Griesstätt in Aufruhr: Wie kam es zur Abholzung der Birken am Sportplatz?

Großer Aufreger in Griesstätt: Drei Bäume am Sportplatz – einfach weg. Willi Ziegler von der zuständigen Baumpflegefirma aus Wasserburg ist empört: „Von Fällungen war nie die Rede!“

Griesstätt – Die Debatte rund um die gefällten Bäume am Griesstätter Sportplatz geht weiter. Nach den Anschuldigungen des Umweltreferenten Martin Hofmeister gegen dem Bürgermeister (wir berichteten) hat sich nun auch Willi Ziegler, Inhaber der gleichnamigen Wasserburger Baumpflegefirma und seines Zeichens Begutachter der betroffenen Bäume, bei der Redaktion gemeldet: Einen Auftrag zur Fällung, wie von Hofmeister behauptet, habe es niemals gegeben, sagt Ziegler.

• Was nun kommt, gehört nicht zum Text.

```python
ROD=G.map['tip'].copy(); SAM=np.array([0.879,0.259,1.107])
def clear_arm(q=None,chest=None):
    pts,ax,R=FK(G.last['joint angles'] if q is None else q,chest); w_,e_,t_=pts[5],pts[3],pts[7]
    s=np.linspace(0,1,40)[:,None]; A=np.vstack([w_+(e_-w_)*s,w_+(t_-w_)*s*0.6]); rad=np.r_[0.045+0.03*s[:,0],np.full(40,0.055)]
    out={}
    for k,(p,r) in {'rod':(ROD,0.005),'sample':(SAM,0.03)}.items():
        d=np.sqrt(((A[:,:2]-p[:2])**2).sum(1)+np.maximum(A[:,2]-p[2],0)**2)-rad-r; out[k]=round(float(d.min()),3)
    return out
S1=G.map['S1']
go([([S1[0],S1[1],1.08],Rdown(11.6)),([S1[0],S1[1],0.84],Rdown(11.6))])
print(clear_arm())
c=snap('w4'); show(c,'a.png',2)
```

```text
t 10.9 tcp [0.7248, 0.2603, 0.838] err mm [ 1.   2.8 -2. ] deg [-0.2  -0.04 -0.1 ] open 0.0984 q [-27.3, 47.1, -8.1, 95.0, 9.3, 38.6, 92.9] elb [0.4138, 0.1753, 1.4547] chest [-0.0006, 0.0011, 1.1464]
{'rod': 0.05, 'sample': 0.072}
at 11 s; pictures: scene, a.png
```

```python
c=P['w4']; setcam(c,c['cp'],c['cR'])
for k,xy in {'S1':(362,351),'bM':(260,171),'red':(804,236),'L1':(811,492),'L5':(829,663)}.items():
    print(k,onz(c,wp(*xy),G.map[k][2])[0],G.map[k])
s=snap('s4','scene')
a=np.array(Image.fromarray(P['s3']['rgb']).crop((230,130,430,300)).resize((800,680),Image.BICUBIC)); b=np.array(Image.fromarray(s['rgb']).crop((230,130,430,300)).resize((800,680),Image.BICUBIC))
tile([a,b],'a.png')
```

Baumpfleger: „Ich habe davon abgeraten“

„Ich weiß nicht, wie er darauf kommt“, erklärt er empört, zwar habe er vor vierzehn Tagen bis drei Wochen die Bäume am Sportplatz begutachtet und habe auch die Löcher in der größten Birke gesehen, „aber es war nie von einer Fällung die Rede.“ Im Gegenteil: „Ich habe davon abgeraten, die Bäume in der Vogelbrutzeit abzuholzen. Ich meinte, wenn ihr die wegmachen wollt, dann nicht jetzt.“ Stattdessen habe er zu Einkürzungen geraten, dabei sei es um Totholzentfernungen gegangen.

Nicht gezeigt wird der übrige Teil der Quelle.